Retail chains post surprise 3.3% increase in January sales
Sales at major retail chains in the U.S. increased 3.3% in January compared with the same month last year, according to data collected by Thomson Reuters from 29 companies. Analysts were expecting a 2.5% gain. Most retail experts consider January the weakest month for retail sales. Los Angeles Times (05 Feb.)

Official says Fed might reverse course, bring back MBS purchases
The U.S. Federal Reserve is leaving the door open for restarting its program to support the mortgage market, if the economy weakens or interest rates increase sharply, Federal Reserve Bank of New York President William Dudley said. As things stand, the central bank's purchases of mortgage-backed securities are scheduled to end March 31. "Obviously, if mortgage rates were to back up a lot and if that had a big consequence for the economy, then we very well could rethink the issue about whether we wanted to buy more mortgages," Dudley said. The Washington Post (05 Feb.)
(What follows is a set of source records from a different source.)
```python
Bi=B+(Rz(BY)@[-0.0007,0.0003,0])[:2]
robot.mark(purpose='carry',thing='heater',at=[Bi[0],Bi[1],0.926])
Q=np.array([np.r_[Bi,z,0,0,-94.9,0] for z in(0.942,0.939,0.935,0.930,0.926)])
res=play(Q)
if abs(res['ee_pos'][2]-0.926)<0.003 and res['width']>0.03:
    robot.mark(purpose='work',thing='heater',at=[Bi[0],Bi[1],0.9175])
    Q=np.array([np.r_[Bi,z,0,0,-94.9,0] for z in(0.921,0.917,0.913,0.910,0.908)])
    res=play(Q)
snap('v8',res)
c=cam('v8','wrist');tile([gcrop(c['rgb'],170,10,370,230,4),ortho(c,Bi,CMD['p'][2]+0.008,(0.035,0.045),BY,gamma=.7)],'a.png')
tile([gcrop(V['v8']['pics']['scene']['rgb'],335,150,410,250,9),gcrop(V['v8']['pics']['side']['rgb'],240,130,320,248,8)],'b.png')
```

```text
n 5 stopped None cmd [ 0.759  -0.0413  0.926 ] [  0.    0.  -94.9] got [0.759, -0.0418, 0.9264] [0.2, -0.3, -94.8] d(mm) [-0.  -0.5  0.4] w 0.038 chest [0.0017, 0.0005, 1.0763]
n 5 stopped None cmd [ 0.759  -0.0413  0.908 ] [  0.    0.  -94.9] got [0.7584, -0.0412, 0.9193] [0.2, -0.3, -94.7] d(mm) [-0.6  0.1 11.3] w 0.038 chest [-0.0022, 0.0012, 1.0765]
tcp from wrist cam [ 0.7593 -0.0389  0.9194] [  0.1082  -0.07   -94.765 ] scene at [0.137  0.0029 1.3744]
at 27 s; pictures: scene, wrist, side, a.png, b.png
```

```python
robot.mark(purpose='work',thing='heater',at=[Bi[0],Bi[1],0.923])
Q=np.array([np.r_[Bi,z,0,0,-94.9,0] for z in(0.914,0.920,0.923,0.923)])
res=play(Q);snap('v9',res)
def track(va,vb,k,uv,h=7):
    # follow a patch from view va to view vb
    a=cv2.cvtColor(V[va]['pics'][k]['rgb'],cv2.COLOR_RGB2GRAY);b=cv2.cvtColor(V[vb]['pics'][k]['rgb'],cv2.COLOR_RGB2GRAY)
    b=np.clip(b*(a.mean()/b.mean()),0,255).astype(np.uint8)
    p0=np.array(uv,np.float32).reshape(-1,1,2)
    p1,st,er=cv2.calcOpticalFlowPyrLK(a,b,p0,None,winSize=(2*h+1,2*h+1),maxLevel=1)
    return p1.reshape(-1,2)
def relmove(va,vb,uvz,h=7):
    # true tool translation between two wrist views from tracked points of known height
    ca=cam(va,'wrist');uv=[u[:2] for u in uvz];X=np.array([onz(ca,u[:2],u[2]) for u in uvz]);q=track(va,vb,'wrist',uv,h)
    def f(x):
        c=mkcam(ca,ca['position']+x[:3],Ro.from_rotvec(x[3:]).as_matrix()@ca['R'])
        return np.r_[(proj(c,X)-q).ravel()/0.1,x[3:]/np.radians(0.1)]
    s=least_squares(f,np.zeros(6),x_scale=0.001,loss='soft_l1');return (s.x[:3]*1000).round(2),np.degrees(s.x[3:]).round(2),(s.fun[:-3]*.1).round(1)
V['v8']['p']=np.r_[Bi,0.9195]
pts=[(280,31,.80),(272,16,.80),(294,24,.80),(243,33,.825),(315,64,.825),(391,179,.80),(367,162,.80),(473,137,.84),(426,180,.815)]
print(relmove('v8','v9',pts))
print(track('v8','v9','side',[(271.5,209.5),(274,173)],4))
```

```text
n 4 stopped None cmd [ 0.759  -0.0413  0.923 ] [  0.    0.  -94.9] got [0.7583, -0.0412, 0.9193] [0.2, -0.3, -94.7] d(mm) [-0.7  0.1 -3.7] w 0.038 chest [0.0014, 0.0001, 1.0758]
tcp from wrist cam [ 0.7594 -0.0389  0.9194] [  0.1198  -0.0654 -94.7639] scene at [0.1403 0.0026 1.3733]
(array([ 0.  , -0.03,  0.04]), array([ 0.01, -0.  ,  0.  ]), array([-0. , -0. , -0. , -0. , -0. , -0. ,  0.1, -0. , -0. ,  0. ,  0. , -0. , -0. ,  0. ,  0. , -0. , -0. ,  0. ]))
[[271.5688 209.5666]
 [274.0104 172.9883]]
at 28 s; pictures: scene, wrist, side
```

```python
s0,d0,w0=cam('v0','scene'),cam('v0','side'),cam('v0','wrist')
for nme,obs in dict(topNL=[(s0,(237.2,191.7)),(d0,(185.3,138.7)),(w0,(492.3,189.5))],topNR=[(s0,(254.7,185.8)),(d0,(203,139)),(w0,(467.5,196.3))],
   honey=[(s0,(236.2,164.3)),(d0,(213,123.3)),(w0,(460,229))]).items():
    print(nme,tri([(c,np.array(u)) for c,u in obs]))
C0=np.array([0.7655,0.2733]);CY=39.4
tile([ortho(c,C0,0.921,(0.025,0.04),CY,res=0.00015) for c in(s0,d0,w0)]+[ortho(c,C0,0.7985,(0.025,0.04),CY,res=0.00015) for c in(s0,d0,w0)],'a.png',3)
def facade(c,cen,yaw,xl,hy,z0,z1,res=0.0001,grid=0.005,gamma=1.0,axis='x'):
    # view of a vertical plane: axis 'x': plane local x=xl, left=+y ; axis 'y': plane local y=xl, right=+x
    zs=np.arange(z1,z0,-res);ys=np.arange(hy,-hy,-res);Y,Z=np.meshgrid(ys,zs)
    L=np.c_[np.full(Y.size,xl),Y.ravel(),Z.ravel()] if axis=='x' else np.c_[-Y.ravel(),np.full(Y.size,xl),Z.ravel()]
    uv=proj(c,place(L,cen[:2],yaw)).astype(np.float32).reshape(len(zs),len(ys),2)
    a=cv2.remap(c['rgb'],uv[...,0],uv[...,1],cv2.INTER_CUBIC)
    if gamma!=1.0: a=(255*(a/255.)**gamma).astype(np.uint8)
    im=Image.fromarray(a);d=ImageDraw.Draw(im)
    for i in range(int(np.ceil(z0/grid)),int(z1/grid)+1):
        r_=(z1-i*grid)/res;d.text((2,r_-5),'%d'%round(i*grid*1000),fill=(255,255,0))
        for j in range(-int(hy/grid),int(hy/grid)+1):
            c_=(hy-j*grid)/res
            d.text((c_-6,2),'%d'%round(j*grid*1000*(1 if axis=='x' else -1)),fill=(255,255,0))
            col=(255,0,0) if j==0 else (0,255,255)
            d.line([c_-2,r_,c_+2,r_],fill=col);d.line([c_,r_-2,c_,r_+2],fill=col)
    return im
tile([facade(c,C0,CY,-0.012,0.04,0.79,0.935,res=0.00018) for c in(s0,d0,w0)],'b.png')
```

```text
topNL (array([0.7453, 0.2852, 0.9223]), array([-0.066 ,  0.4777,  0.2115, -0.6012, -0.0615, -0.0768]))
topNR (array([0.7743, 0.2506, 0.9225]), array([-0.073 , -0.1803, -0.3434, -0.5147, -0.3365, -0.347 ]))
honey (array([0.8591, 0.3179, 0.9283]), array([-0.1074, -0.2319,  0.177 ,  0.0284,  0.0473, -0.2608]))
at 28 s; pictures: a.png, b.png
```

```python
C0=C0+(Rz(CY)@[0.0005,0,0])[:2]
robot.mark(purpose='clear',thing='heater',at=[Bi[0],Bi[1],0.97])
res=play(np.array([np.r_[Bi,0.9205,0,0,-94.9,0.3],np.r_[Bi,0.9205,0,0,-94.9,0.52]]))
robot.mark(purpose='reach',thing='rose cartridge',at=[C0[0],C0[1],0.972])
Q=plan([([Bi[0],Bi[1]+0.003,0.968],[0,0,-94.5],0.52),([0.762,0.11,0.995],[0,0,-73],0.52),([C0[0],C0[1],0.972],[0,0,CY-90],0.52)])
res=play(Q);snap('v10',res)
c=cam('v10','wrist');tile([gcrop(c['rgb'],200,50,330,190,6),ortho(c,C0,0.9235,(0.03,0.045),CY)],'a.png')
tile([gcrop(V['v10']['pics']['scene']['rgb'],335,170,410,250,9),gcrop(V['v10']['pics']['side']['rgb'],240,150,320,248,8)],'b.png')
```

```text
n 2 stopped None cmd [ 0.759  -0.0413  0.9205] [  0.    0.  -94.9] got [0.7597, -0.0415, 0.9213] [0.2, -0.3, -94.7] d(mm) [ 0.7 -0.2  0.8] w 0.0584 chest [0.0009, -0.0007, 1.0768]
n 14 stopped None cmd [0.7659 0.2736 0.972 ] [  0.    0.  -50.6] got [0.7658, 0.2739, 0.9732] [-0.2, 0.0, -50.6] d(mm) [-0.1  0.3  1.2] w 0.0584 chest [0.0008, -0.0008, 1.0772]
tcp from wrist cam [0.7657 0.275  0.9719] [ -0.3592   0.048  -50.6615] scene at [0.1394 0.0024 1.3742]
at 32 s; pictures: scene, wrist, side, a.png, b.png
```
Analysis: Petroleum giants bet on natural gas for future profit
Despite a forecast that the price of natural gas will be weak for three or four years, major oil companies are shifting to gas in a big way, according to The Economist. Gas accounts for about 40% of energy sold by Royal Dutch Shell, with percentages for BP and Total only slightly less. To boost its supply of gas, ExxonMobil paid $30 billion late last year for XTO Energy, which extracts gas from shale beds. This is not only about global warming -- major integrated petroleum companies are finding it increasingly difficult and expensive to obtain crude oil, The Economist notes. The Economist (04 Feb.)